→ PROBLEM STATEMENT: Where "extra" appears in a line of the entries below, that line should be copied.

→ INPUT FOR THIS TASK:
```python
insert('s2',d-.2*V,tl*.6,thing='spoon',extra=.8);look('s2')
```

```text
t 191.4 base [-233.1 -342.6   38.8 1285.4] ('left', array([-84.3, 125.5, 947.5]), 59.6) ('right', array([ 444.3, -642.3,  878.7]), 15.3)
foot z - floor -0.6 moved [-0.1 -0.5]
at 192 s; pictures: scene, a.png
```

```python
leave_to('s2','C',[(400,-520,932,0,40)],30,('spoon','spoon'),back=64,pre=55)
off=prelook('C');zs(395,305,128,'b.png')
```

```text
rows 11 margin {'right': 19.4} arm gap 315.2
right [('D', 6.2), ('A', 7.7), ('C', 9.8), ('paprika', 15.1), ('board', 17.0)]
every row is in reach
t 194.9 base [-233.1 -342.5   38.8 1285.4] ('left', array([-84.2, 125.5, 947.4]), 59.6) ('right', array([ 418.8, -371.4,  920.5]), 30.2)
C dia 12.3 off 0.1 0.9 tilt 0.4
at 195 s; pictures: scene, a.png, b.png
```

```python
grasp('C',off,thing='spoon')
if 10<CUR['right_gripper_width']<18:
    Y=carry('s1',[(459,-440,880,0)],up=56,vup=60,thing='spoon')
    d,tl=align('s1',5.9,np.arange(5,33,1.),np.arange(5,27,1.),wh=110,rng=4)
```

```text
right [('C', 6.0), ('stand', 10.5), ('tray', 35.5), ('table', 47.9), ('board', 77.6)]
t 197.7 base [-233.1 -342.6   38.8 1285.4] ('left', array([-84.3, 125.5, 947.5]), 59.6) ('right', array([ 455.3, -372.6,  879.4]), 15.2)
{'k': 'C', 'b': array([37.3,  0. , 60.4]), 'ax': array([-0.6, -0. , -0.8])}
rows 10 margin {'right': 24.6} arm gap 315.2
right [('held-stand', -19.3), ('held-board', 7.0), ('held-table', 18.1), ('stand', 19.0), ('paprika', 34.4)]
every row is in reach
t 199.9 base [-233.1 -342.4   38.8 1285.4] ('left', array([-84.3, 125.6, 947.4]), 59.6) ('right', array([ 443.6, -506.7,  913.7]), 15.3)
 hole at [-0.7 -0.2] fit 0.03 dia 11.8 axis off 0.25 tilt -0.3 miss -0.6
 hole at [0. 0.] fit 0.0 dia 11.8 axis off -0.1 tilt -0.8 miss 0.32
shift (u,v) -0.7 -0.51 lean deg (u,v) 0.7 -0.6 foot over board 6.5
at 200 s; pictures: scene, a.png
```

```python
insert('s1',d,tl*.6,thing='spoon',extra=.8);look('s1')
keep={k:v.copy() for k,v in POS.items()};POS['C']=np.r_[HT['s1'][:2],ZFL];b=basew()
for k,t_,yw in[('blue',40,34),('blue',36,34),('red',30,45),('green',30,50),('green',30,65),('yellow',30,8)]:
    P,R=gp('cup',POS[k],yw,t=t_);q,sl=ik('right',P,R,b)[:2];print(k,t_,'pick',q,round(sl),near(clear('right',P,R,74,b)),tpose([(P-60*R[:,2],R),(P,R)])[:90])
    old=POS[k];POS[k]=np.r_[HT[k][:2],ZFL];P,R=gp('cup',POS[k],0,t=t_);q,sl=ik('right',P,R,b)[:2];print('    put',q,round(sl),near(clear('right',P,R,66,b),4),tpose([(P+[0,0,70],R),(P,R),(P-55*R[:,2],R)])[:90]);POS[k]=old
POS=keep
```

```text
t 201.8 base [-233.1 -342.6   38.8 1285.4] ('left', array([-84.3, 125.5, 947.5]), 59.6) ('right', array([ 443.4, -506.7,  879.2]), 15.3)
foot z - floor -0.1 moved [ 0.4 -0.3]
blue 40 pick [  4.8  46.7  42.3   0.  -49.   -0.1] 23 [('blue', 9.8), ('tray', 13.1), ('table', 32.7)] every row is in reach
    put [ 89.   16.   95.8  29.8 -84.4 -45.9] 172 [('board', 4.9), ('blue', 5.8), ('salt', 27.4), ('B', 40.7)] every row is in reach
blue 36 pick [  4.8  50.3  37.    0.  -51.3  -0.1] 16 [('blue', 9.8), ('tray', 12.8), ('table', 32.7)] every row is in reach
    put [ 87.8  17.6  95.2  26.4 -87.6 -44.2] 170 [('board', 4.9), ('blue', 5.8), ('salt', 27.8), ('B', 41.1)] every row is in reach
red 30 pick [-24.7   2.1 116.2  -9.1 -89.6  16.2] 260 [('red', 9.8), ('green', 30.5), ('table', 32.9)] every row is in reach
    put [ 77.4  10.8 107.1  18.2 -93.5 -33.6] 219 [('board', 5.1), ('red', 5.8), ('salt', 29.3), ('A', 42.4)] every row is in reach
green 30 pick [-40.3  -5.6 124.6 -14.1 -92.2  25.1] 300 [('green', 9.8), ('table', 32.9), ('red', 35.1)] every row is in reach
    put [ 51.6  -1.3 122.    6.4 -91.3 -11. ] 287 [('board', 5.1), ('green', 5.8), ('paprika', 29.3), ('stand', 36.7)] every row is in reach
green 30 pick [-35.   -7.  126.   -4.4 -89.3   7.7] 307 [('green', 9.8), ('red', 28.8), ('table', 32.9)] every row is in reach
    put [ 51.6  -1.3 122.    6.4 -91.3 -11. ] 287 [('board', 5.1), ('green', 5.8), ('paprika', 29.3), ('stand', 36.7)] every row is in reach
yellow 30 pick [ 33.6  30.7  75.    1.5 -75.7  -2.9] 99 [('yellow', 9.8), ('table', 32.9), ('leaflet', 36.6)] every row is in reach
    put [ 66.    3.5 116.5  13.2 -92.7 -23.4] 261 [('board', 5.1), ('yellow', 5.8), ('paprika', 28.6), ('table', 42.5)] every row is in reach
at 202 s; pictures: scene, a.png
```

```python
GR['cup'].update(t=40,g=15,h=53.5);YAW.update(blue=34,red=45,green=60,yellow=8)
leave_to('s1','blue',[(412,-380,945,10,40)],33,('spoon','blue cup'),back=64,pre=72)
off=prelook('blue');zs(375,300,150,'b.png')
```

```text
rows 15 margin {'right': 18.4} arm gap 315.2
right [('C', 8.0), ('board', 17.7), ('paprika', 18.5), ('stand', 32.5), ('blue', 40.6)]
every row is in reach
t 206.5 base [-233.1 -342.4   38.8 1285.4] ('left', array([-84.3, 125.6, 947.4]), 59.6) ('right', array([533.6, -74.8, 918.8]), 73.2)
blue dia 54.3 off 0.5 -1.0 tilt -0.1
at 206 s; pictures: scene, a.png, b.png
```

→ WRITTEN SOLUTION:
insert('s2',d-.2*V,tl*.6,thing='spoon',extra=.8);look('s2')
insert('s1',d,tl*.6,thing='spoon',extra=.8);look('s1')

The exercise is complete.